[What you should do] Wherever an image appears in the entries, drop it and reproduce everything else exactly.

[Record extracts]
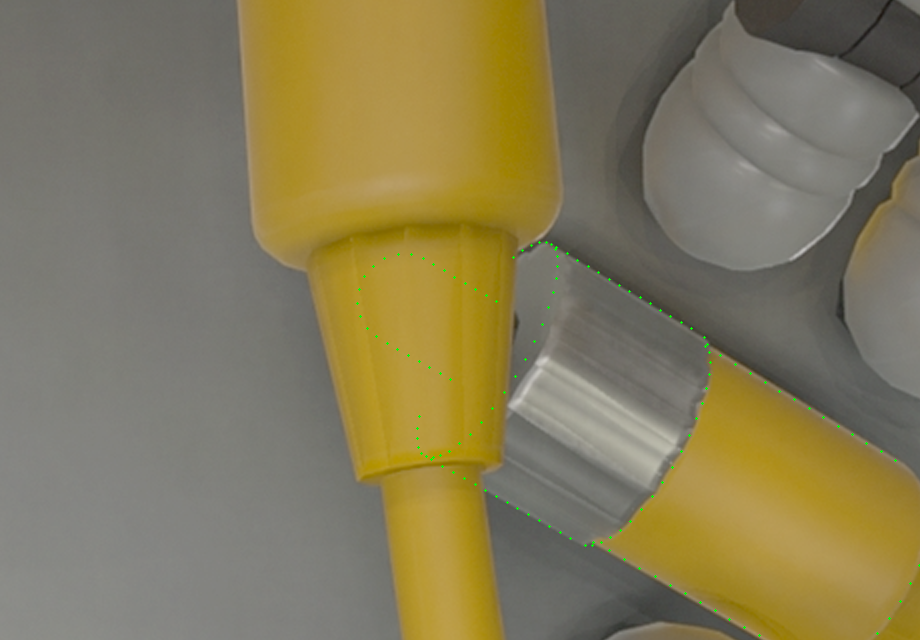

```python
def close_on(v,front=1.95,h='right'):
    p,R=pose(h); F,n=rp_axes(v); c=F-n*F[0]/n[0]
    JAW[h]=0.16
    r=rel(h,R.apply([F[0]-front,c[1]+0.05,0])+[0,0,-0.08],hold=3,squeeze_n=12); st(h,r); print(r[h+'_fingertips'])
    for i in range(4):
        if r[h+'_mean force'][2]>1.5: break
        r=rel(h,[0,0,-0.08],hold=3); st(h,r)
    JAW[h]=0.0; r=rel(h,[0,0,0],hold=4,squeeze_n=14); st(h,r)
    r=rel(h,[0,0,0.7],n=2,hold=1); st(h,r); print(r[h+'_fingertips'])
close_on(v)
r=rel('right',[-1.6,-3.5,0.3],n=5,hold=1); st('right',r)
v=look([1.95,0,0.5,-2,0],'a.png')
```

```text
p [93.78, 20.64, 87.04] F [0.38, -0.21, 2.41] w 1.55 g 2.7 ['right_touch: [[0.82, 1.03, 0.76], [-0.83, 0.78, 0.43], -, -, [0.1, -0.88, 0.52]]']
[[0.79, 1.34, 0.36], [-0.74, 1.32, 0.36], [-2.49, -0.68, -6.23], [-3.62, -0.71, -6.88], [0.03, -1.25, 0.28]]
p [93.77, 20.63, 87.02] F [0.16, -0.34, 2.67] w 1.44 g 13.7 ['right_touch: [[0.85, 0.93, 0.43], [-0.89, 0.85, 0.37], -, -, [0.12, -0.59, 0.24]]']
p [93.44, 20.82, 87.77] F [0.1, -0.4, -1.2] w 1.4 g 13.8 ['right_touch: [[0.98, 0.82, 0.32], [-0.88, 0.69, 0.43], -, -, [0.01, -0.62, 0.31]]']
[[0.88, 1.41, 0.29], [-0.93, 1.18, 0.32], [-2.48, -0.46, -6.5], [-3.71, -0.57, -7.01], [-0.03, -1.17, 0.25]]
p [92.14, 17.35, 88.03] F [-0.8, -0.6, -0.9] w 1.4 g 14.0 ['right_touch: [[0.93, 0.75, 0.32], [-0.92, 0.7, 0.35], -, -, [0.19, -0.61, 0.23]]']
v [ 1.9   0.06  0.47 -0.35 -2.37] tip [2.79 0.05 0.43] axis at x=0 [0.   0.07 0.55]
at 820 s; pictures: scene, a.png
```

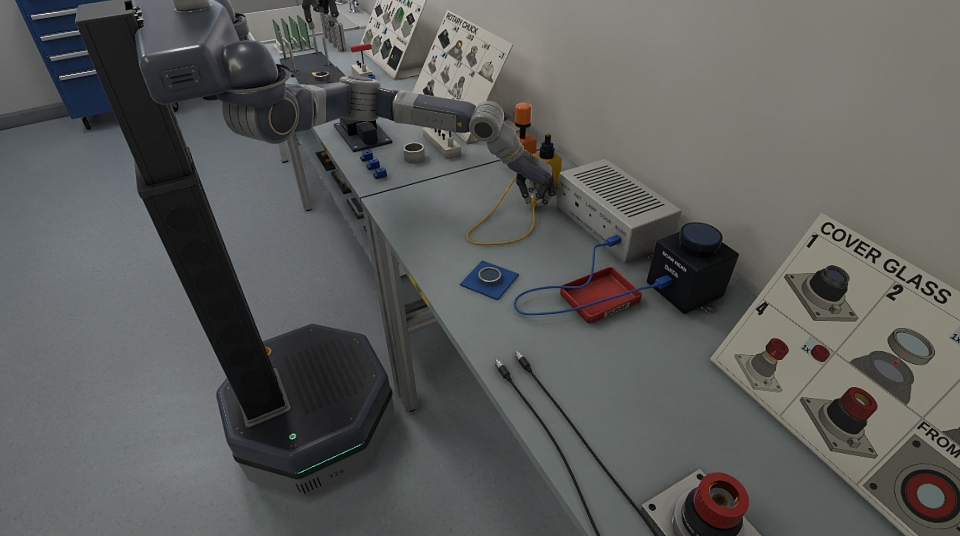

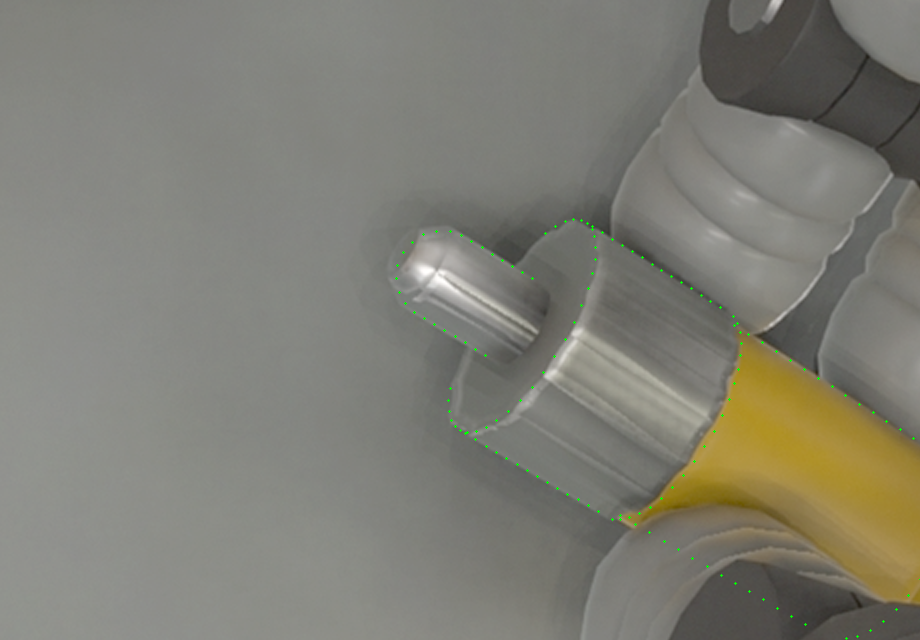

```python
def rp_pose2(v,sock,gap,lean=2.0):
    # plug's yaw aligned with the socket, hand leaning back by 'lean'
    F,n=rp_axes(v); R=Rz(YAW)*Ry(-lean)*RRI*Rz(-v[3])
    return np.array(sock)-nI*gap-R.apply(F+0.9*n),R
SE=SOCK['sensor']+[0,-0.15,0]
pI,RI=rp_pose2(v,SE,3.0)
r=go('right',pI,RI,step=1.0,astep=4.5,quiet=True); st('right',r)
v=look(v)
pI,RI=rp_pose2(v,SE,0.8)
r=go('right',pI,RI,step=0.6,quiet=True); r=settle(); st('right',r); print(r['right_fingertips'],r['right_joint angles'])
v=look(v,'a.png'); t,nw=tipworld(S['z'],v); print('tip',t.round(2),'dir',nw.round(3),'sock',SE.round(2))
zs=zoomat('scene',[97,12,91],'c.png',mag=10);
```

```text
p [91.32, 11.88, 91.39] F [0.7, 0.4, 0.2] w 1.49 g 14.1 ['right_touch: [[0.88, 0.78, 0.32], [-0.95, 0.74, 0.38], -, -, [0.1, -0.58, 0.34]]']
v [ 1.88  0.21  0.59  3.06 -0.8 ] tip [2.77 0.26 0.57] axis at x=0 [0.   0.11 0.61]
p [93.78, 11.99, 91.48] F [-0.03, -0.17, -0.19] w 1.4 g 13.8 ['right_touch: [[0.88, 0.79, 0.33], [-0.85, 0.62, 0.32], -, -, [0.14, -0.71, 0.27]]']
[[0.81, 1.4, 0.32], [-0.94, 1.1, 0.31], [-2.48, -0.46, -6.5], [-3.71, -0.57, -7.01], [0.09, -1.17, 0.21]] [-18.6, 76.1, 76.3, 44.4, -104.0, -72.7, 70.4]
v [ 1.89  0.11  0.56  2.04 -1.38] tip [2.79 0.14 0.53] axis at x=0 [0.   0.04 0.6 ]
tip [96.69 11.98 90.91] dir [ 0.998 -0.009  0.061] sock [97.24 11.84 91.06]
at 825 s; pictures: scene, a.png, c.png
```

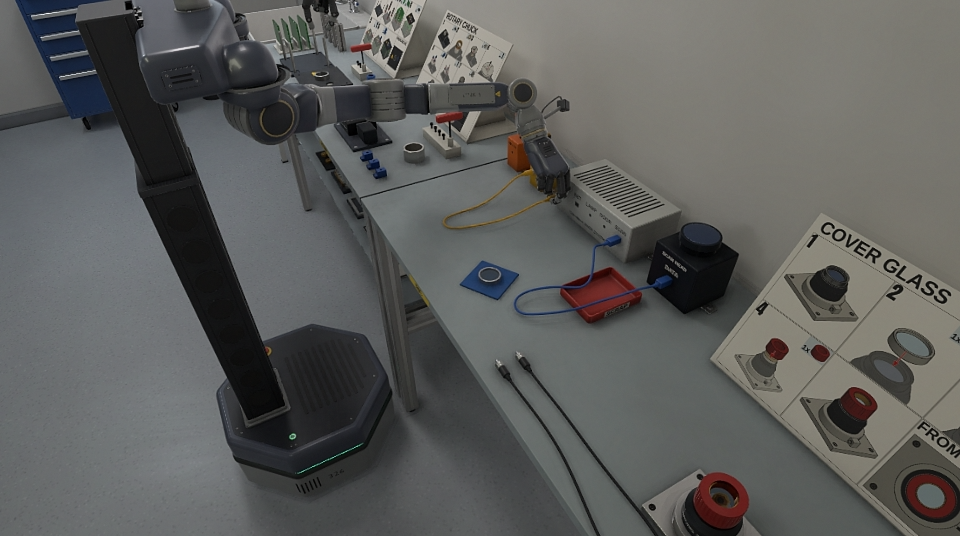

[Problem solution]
```python
def close_on(v,front=1.95,h='right'):
    p,R=pose(h); F,n=rp_axes(v); c=F-n*F[0]/n[0]
    JAW[h]=0.16
    r=rel(h,R.apply([F[0]-front,c[1]+0.05,0])+[0,0,-0.08],hold=3,squeeze_n=12); st(h,r); print(r[h+'_fingertips'])
    for i in range(4):
        if r[h+'_mean force'][2]>1.5: break
        r=rel(h,[0,0,-0.08],hold=3); st(h,r)
    JAW[h]=0.0; r=rel(h,[0,0,0],hold=4,squeeze_n=14); st(h,r)
    r=rel(h,[0,0,0.7],n=2,hold=1); st(h,r); print(r[h+'_fingertips'])
close_on(v)
r=rel('right',[-1.6,-3.5,0.3],n=5,hold=1); st('right',r)
v=look([1.95,0,0.5,-2,0],'a.png')
```

```text
p [93.78, 20.64, 87.04] F [0.38, -0.21, 2.41] w 1.55 g 2.7 ['right_touch: [[0.82, 1.03, 0.76], [-0.83, 0.78, 0.43], -, -, [0.1, -0.88, 0.52]]']
[[0.79, 1.34, 0.36], [-0.74, 1.32, 0.36], [-2.49, -0.68, -6.23], [-3.62, -0.71, -6.88], [0.03, -1.25, 0.28]]
p [93.77, 20.63, 87.02] F [0.16, -0.34, 2.67] w 1.44 g 13.7 ['right_touch: [[0.85, 0.93, 0.43], [-0.89, 0.85, 0.37], -, -, [0.12, -0.59, 0.24]]']
p [93.44, 20.82, 87.77] F [0.1, -0.4, -1.2] w 1.4 g 13.8 ['right_touch: [[0.98, 0.82, 0.32], [-0.88, 0.69, 0.43], -, -, [0.01, -0.62, 0.31]]']
[[0.88, 1.41, 0.29], [-0.93, 1.18, 0.32], [-2.48, -0.46, -6.5], [-3.71, -0.57, -7.01], [-0.03, -1.17, 0.25]]
p [92.14, 17.35, 88.03] F [-0.8, -0.6, -0.9] w 1.4 g 14.0 ['right_touch: [[0.93, 0.75, 0.32], [-0.92, 0.7, 0.35], -, -, [0.19, -0.61, 0.23]]']
v [ 1.9   0.06  0.47 -0.35 -2.37] tip [2.79 0.05 0.43] axis at x=0 [0.   0.07 0.55]
at 820 s; pictures: scene, a.png
```



```python
def rp_pose2(v,sock,gap,lean=2.0):
    # plug's yaw aligned with the socket, hand leaning back by 'lean'
    F,n=rp_axes(v); R=Rz(YAW)*Ry(-lean)*RRI*Rz(-v[3])
    return np.array(sock)-nI*gap-R.apply(F+0.9*n),R
SE=SOCK['sensor']+[0,-0.15,0]
pI,RI=rp_pose2(v,SE,3.0)
r=go('right',pI,RI,step=1.0,astep=4.5,quiet=True); st('right',r)
v=look(v)
pI,RI=rp_pose2(v,SE,0.8)
r=go('right',pI,RI,step=0.6,quiet=True); r=settle(); st('right',r); print(r['right_fingertips'],r['right_joint angles'])
v=look(v,'a.png'); t,nw=tipworld(S['z'],v); print('tip',t.round(2),'dir',nw.round(3),'sock',SE.round(2))
zs=zoomat('scene',[97,12,91],'c.png',mag=10);
```

```text
p [91.32, 11.88, 91.39] F [0.7, 0.4, 0.2] w 1.49 g 14.1 ['right_touch: [[0.88, 0.78, 0.32], [-0.95, 0.74, 0.38], -, -, [0.1, -0.58, 0.34]]']
v [ 1.88  0.21  0.59  3.06 -0.8 ] tip [2.77 0.26 0.57] axis at x=0 [0.   0.11 0.61]
p [93.78, 11.99, 91.48] F [-0.03, -0.17, -0.19] w 1.4 g 13.8 ['right_touch: [[0.88, 0.79, 0.33], [-0.85, 0.62, 0.32], -, -, [0.14, -0.71, 0.27]]']
[[0.81, 1.4, 0.32], [-0.94, 1.1, 0.31], [-2.48, -0.46, -6.5], [-3.71, -0.57, -7.01], [0.09, -1.17, 0.21]] [-18.6, 76.1, 76.3, 44.4, -104.0, -72.7, 70.4]
v [ 1.89  0.11  0.56  2.04 -1.38] tip [2.79 0.14 0.53] axis at x=0 [0.   0.04 0.6 ]
tip [96.69 11.98 90.91] dir [ 0.998 -0.009  0.061] sock [97.24 11.84 91.06]
at 825 s; pictures: scene, a.png, c.png
```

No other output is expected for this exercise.